まちに還すコミュニケーション

場のチカラ プロジェクト|Camp as a participartory mode of learning.

Day +1: 爆睡、のちふり返り

2022年8月21日(日)

日曜日はのんびり

「キャンプ土佐」に参加した高校生たちは、無事に家に帰り着いただろうか。昨日、道の駅(土佐さめうら)でみんなと別れてから、徳島に向かった。2時間ほどのドライブで、18:30ごろにはホテルにチェックインすることができた。
徳島駅の界隈をぶらぶら散策しようと思っていたのだが、近所で晩ごはんを食べていたら、急に眠くなってきた。おまけに、かなり湿度も高くて、夜の散歩はすぐにあきらめて、涼しい部屋に戻った。そして、ぐっすりと眠った。

曇り空。きょうは、ふたたびフェリーに乗って東京を目指す。ホテルを出るころには陽が差してきた。朝ごはんを食べて、身仕度をして出発。わずか20分ほどで沖洲港に着いて、手続きをしてからクルマと一緒に乗船(帰りは「どうご」だった)。ほどなく船は港を離れた。海は穏やかだ。

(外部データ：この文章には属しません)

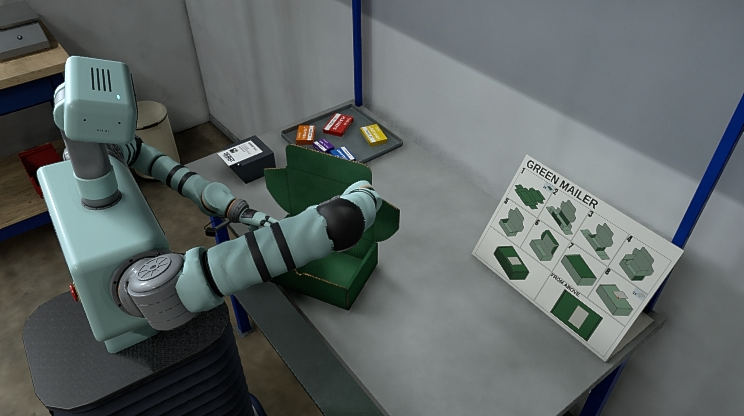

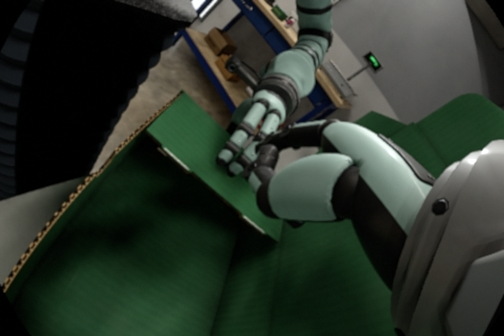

日曜日の昼。のんびりと船に揺られている。船内も、ゆるい雰囲気だ。行きと航路がちがうのだろうか、出航してからしばらくのあいだは電波が途絶えずにすすんでいた。例の自動販売機で昼食を調達して、船室の窓から海を眺めながら食べた。1時間ほど昼寝をして、今回の「キャンプ土佐」をふり返ってみた。

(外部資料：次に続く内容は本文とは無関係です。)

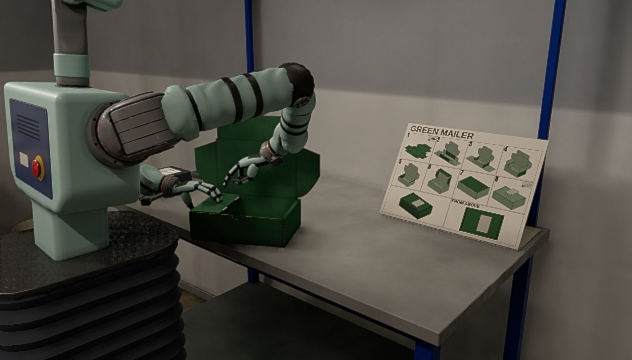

まず、たびたび書いているが、対面でのワークショップは3年ぶりだった。いまだにCOVID-19の影響下にあって、油断することはできない。というより、陽性者数はなかなか減らないし、実際にごく身近なところでも陽性者が急増している。そんななかで、対面で実施できたことを素直によろこびたい。しかも、今年は土佐町でのワークショップを担当することになり、いろいろと準備が必要だった。結局のところ、下見をする機会もなく、もっぱらSlackやZoomで連絡を取りながら準備をすすめた。
土佐町のみなさんいしやまの里協議会のみなさんの厚い(熱い)サポートがなければ、実現できなかっただろう。もちろん、大学の事務局にもかなりの負荷がかけてしまった(いろいろ、すみませんでした)。大学生もふくめ、じつに多くの人に支えられて「キャンプ土佐」が形になった。

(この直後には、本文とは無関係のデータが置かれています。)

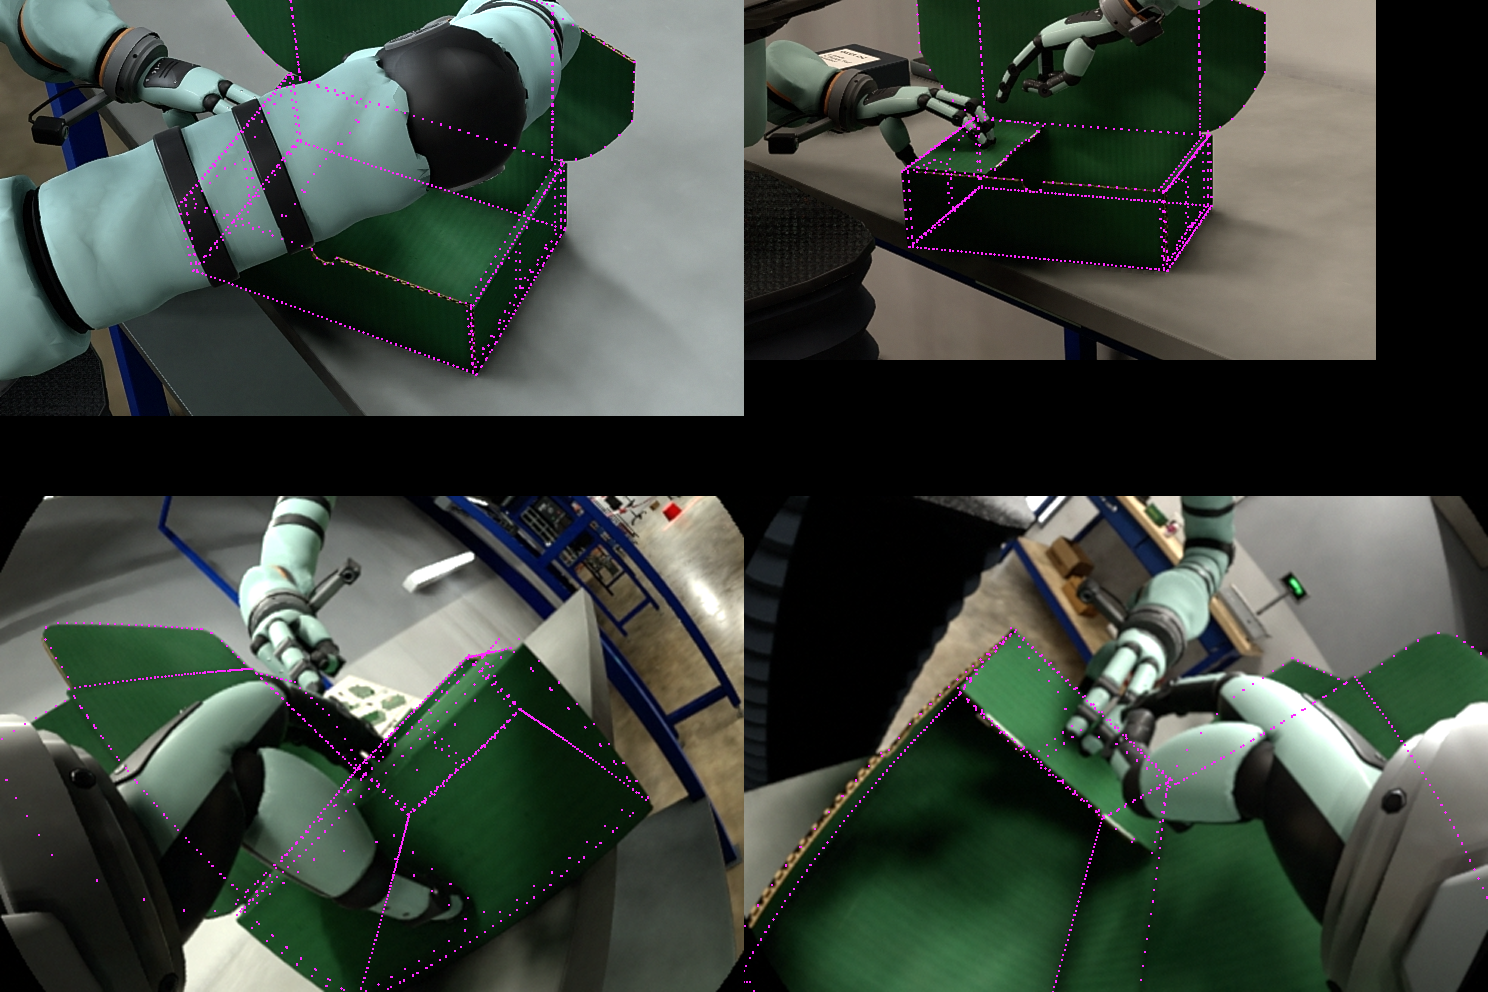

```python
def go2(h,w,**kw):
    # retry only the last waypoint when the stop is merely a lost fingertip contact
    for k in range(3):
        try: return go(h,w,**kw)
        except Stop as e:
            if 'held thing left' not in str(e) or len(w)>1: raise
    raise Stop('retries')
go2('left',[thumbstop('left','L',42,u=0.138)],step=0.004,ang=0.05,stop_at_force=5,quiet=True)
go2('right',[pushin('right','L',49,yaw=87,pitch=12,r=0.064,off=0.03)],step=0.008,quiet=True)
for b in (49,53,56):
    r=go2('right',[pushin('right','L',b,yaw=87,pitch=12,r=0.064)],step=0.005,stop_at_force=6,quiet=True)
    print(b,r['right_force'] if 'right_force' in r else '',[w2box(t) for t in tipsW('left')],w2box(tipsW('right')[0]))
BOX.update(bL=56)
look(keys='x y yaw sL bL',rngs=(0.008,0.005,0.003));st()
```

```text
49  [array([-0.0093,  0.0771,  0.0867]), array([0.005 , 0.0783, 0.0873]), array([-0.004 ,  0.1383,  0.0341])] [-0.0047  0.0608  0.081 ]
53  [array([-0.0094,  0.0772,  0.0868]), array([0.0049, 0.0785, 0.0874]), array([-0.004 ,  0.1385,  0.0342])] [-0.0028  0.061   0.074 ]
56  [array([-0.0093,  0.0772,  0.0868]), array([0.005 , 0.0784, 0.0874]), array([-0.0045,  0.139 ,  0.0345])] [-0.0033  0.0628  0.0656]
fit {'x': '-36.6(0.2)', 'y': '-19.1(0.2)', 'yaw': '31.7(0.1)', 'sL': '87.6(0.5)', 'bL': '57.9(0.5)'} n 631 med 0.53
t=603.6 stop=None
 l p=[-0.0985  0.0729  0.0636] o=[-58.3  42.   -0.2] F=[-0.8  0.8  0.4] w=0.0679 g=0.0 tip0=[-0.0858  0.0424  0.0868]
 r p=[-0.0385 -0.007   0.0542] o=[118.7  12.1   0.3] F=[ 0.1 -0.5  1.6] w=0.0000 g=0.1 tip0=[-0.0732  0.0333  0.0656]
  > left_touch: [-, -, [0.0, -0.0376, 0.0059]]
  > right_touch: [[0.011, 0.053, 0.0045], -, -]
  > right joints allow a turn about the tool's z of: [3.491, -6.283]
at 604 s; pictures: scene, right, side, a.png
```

そして、対面で集うことの価値をあらためて感じることができた。いま述べたとおり、リアルな場づくりには手間ひまがかかる。そのつもりで臨めば、かならずよい時間が流れる。しばらく「不要不急」ということばに翻弄され続けてきたが、高校生にとって、旅をして人と出会うことは「不要不急」どころか、「必要緊急」だったのではないか。出会いの実感には、(物理的な)移動が必要なのだ。

じつは大学生にとっても、よい経験になったと思う。いわゆる「合宿」についての制限は、6月ごろに緩和されたものの、この2年半はオンラインか日帰りの活動を計画するしかなかった。だから、ぼく自身も、学生と一緒に「アウェイ」な場所で寝食をともにするのは、2019年の12月以来のことだった。これまでずっと「あたりまえ」のように続けてきた宿泊型の実習(今回は、正確には高校生向けのイベントのサポートであるが)の雰囲気が、少しでも伝わっていればいいと思う。

ポスターというメディアが持つ力も、再認識した。やはり、A1を出力できるプリンターを調達してはこんで行ったのはよかった。あのサイズで「顔たち」が並ぶと迫力もあるし、みなさんが映る「鏡」のような役目もちゃんと果たすことができる。(いっそのこと、クルマに積んだまま印刷すれば、『顔たち、ところどころ』の気分が増すだろう。)

石川さんと石川研の学生たちと、同じプロジェクトで過ごすのも、じつは初めてだったかもしれない。同僚のこと、そしてふだん接することの少ない学生たちのことを知る機会にもなった。

だんだんと暮れてきて、夕日が海面を照らすようになったので、デッキに上ってみた。三宅島からの帰りの船も、こんな感じだった。ゆっくりと夜に向かってゆくのがわかる。ただし、三宅島からの帰りだと20:00ごろに竹芝桟橋に着くが、この船はあと10時間ほど航行する。
いまは電波の届かないところをすすんでいる。テレビをつけたら、『トータルリコール』がはじまった。なんと30年前の映画だった。

2022年8月22日(月)

* 追記 22日(月)の早朝、無事に東京(有明港)に到着。長かった。疲れているけど、ひさしぶりのリアルな「キャンプ」を体験して、元気になったような、回復に向かっているような、そんな感じがする。